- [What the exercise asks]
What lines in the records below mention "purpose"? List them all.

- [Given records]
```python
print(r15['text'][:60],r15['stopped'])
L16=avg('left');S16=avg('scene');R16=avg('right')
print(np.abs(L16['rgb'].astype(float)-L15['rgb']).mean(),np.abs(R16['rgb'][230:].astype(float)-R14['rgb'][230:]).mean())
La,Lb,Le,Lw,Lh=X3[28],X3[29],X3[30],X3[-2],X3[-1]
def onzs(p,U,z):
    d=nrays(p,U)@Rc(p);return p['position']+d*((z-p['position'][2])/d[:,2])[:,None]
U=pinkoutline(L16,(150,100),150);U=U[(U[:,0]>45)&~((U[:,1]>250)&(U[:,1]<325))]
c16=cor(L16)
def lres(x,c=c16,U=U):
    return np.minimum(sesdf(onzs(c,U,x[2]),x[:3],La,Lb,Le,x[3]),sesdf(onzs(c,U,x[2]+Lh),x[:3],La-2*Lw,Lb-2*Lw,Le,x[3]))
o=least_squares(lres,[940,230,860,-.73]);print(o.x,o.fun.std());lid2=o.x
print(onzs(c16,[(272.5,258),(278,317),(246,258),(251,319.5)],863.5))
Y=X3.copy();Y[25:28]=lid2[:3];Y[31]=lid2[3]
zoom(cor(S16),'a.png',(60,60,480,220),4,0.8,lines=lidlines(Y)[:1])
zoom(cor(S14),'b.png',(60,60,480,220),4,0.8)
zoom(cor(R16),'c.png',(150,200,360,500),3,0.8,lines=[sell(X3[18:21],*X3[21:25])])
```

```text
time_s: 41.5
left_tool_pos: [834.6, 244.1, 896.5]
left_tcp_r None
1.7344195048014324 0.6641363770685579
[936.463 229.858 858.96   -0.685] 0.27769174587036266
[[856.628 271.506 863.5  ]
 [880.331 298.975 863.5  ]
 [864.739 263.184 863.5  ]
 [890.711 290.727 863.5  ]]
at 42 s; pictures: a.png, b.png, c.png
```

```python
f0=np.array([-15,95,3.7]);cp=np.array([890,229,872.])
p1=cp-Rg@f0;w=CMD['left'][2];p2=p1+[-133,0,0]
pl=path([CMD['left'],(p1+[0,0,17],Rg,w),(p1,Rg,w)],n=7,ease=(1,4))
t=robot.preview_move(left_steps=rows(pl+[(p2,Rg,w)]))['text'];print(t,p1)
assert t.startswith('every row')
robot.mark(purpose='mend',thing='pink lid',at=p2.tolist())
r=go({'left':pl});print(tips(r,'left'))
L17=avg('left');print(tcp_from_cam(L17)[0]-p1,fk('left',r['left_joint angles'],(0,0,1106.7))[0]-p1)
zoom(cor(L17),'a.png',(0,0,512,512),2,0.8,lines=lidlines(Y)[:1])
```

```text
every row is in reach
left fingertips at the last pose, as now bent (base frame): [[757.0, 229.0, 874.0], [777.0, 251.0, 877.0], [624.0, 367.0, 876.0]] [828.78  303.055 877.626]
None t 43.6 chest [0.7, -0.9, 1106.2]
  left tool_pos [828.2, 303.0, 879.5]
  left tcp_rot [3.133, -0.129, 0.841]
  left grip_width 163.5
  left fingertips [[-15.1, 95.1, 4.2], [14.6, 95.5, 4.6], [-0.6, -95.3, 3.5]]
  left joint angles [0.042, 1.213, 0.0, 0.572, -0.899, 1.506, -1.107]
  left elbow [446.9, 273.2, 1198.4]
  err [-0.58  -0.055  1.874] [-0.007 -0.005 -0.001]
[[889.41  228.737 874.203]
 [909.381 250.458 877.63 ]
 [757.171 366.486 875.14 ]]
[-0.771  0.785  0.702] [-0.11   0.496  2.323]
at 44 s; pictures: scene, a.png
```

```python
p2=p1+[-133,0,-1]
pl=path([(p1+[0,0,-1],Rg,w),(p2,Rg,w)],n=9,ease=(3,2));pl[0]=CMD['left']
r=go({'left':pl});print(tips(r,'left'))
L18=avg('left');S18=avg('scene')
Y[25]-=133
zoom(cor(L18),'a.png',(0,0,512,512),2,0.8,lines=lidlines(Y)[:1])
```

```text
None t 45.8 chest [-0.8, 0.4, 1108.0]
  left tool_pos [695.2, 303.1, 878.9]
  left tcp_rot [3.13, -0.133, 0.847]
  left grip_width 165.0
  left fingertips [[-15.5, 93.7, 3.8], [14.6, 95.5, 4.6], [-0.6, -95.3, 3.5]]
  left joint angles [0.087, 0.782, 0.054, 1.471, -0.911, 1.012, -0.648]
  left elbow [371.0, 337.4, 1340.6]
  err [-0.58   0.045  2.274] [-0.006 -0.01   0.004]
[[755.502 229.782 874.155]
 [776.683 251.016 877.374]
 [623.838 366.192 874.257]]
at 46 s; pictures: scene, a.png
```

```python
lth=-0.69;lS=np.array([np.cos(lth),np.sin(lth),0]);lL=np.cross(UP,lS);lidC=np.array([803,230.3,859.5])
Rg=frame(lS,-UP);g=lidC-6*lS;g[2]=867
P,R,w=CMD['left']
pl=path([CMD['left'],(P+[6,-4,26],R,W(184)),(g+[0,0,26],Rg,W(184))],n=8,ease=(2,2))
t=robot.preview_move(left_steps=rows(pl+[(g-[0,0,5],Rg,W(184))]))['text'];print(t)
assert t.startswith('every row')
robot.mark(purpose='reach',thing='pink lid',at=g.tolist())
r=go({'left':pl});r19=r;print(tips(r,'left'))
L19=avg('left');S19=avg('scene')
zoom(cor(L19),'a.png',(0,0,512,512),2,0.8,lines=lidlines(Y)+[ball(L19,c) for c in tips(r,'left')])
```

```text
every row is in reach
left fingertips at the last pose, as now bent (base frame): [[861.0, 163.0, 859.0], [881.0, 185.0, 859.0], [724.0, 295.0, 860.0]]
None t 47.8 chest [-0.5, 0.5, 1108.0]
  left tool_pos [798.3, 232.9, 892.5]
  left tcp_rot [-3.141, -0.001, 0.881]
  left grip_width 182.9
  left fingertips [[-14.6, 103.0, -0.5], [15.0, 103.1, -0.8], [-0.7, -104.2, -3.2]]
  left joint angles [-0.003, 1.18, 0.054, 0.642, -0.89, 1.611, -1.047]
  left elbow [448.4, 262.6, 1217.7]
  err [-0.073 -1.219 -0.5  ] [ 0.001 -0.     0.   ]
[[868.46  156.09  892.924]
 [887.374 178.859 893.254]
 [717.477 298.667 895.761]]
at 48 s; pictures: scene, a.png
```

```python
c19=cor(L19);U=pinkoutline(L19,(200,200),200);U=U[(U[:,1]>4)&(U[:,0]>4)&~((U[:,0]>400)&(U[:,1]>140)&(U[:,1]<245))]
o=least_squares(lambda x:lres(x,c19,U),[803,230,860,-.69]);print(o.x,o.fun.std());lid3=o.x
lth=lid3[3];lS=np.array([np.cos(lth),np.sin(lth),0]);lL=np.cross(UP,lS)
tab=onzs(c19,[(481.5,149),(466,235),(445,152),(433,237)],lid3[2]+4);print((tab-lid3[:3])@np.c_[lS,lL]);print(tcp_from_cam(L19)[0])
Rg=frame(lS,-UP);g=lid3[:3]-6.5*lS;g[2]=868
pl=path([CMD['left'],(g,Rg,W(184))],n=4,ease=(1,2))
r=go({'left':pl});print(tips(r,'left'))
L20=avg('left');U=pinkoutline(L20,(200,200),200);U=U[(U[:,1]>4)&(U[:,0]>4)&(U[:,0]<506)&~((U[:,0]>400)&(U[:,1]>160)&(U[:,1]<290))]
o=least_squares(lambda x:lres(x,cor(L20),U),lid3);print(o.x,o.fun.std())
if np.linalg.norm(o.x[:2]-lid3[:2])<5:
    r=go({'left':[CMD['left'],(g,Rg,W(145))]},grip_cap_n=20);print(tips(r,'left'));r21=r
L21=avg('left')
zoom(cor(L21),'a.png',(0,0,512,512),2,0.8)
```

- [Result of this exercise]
robot.mark(purpose='mend',thing='pink lid',at=p2.tolist())
robot.mark(purpose='reach',thing='pink lid',at=g.tolist())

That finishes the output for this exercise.